Llevaba un año en mi nuevo trabajo en la enseñanza. Había sido mucho más duro y difícil de lo que me habría imaginado, y comenzaba un nuevo curso cargado de novedades e incertidumbres, cuando a finales del primer trimestre llegó la noticia: mi padre tenía cáncer. Nada más enterarnos, antes de salir del hospital, nos juntamos toda la familia y pusimos la situación a los pies de Dios. Nosotros no teníamos fuerzas ni capacidad para enfrentarnos a ese problema. Los siguientes meses los pasamos entre el hospital y casa (a 70km de distancia). Mi hermana acababa de tener otro bebé y no podía pasar tiempo en el hospital. Mi madre pasaba día y noche al lado de mi padre, y yo, que trabajaba justo al lado del hospital, me acercaba cada hueco libre que encontraba a hablar con los médicos o a acompañar a mis padres. Solía comer con mi madre y quedarme con ellos en la habitación hasta por la tarde, que venía mi hermana el rato que podía. A mitad de semana, con mucho esfuerzo, conseguíamos que mi madre se fuera a casa a intentar dormir algo o, por lo menos, salir un rato del hospital. Entonces yo me quedaba en la habitación por la noche con mi padre y por la mañana me iba a clase directamente desde allí. El fin de semana nos dejaban llevárnoslo a casa hasta la siguiente semana. Momentos duros que llegaron a acumularse hasta el punto de tener, durante varios días, a mi padre, mi madre, mi suegro y mi suegra hospitalizados todos a la vez. Muchas tardes mi mujer se hacía cargo de mis hijas y mis sobrinos para que mi hermana pudiera ir al hospital, y yo no llegaba hasta la hora de cenar… que iba seguida de preparación de clases para el día siguiente.
La oportunidad
Pasaron varios meses así, hasta que los médicos decidieron operar a mi padre.

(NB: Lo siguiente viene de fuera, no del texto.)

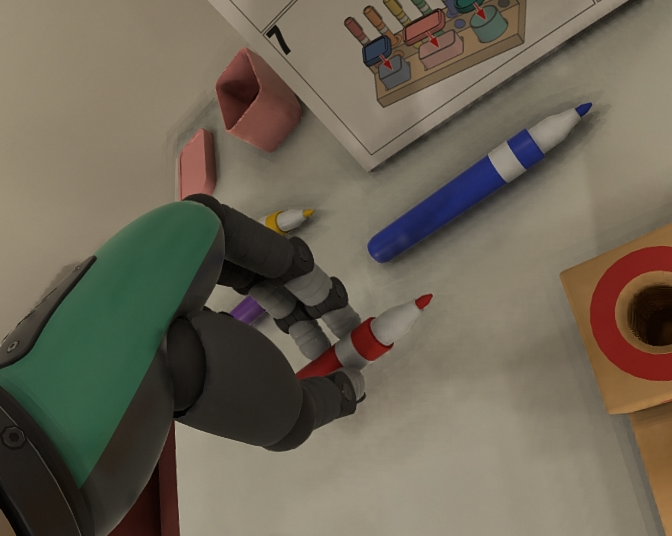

Ese día yo organicé todo para que los alumnos se fueran antes y yo pudiera ir al hospital. Mientras me preparaba para salir, surgió una conversación con mi compañero, recientemente contratado para dar clase en mi ciclo formativo. Habíamos estudiado la misma carrera, él en el curso anterior al mío, pero pasaba más tiempo con nosotros que con sus compañeros de curso. Yo le apreciaba y admiraba su trabajo y por eso, cuando surgió la oportunidad, le llamé para que se presentara a la plaza que se ofrecía en mi colegio. Él se sentía muy agradecido y me mostraba mucho respeto. Mientras hablaba con él, me llamó mi hermana para decirme que había surgido una urgencia y que ese día no operarían a mi padre. Por un lado, sentía que se estaba retrasando la posible solución, y por otro entendía perfectamente las necesidades que podía tener alguien que requería ser atendido antes que mi padre. También estaba ese falso alivio cuando se te plantea la idea de retrasar un poco aquello a lo que te da miedo enfrentarte. El caso es que decidí quedarme en el colegio hablando con mi compañero.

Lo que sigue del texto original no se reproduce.